Ecrire. Avoir un regard sur la vie. Etre un regard sur la vie. Essayer en tout cas de devenir un regard. Rêver de rencontrer ainsi ceux qui ne vous connaissent, d'approcher ceux qui restent loin. Et puis un jour le photographe arrive chez vous. On lui parle, il vous parle, on prend un café, on lui montre la maison. On fait semblant d'être à l'aise, on parle de tout et de rien. Mais entre les civilités d'usage, en dépit même d'une sympathie réciproque quelquefois, on sent qu'un jeu étrange se joue là. Le photographe vient avec son regard en abyme, multiplié à l'infini par l'entonnoir de l'objectif.
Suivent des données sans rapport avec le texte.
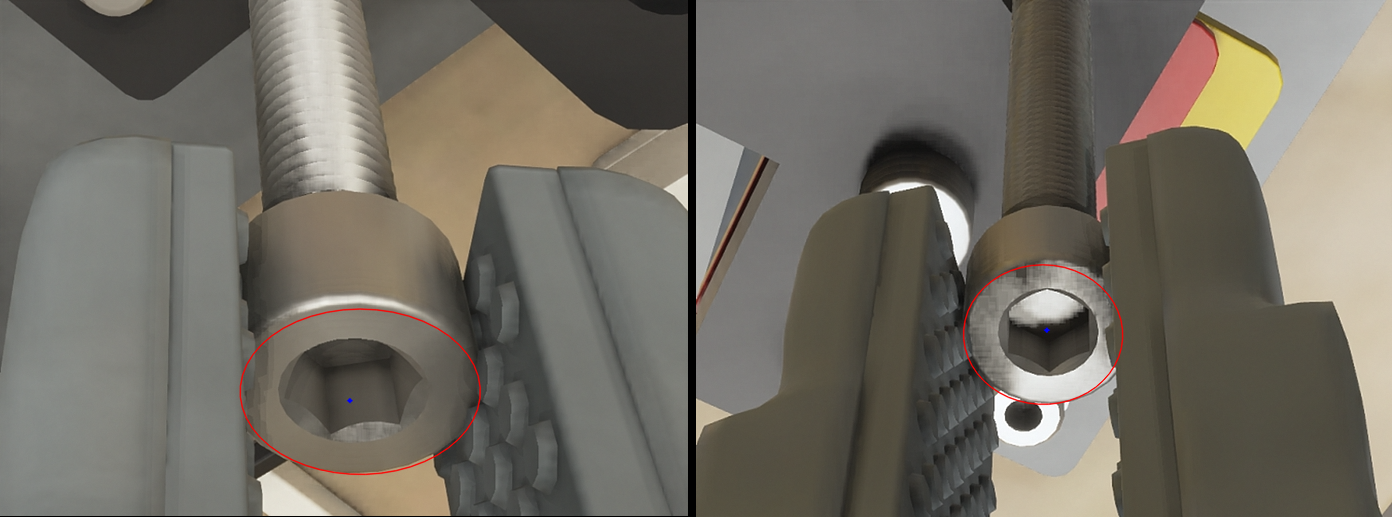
Que vous demande-t-il ? De lui donner un peu de votre regard, précisément, et vous vous sentez mal, car vous ne vouliez pas avoir d'autre regard que celui qui passe, invisible, dans les mots du retrait, de la solitude, dans la transparence de l'écriture. C'est pour un portrait dans Le Monde. Il faut se ressembler. Qu'est-ce que cela veut dire ? On a perdu les clés.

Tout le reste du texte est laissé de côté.